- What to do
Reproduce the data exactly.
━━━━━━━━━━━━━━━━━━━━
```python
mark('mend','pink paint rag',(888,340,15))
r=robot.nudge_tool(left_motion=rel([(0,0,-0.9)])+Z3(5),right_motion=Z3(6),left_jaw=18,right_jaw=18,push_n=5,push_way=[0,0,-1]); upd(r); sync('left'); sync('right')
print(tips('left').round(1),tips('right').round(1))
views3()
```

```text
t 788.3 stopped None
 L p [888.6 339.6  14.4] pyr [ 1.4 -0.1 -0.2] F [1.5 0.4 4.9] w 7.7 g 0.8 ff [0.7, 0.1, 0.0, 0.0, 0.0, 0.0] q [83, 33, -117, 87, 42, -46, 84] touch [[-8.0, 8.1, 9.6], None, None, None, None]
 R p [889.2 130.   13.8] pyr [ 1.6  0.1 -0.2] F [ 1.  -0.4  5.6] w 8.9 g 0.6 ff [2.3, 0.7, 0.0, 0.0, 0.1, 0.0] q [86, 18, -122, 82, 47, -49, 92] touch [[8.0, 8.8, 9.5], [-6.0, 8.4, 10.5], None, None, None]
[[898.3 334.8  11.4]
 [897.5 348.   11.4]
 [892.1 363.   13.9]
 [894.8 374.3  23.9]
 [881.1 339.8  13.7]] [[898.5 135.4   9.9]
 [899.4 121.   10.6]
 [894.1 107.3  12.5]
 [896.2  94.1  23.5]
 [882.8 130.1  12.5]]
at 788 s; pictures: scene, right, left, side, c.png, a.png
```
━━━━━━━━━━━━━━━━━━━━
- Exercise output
```python
mark('mend','pink paint rag',(888,340,15))
r=robot.nudge_tool(left_motion=rel([(0,0,-0.9)])+Z3(5),right_motion=Z3(6),left_jaw=18,right_jaw=18,push_n=5,push_way=[0,0,-1]); upd(r); sync('left'); sync('right')
print(tips('left').round(1),tips('right').round(1))
views3()
```

```text
t 788.3 stopped None
 L p [888.6 339.6  14.4] pyr [ 1.4 -0.1 -0.2] F [1.5 0.4 4.9] w 7.7 g 0.8 ff [0.7, 0.1, 0.0, 0.0, 0.0, 0.0] q [83, 33, -117, 87, 42, -46, 84] touch [[-8.0, 8.1, 9.6], None, None, None, None]
 R p [889.2 130.   13.8] pyr [ 1.6  0.1 -0.2] F [ 1.  -0.4  5.6] w 8.9 g 0.6 ff [2.3, 0.7, 0.0, 0.0, 0.1, 0.0] q [86, 18, -122, 82, 47, -49, 92] touch [[8.0, 8.8, 9.5], [-6.0, 8.4, 10.5], None, None, None]
[[898.3 334.8  11.4]
 [897.5 348.   11.4]
 [892.1 363.   13.9]
 [894.8 374.3  23.9]
 [881.1 339.8  13.7]] [[898.5 135.4   9.9]
 [899.4 121.   10.6]
 [894.1 107.3  12.5]
 [896.2  94.1  23.5]
 [882.8 130.1  12.5]]
at 788 s; pictures: scene, right, left, side, c.png, a.png
```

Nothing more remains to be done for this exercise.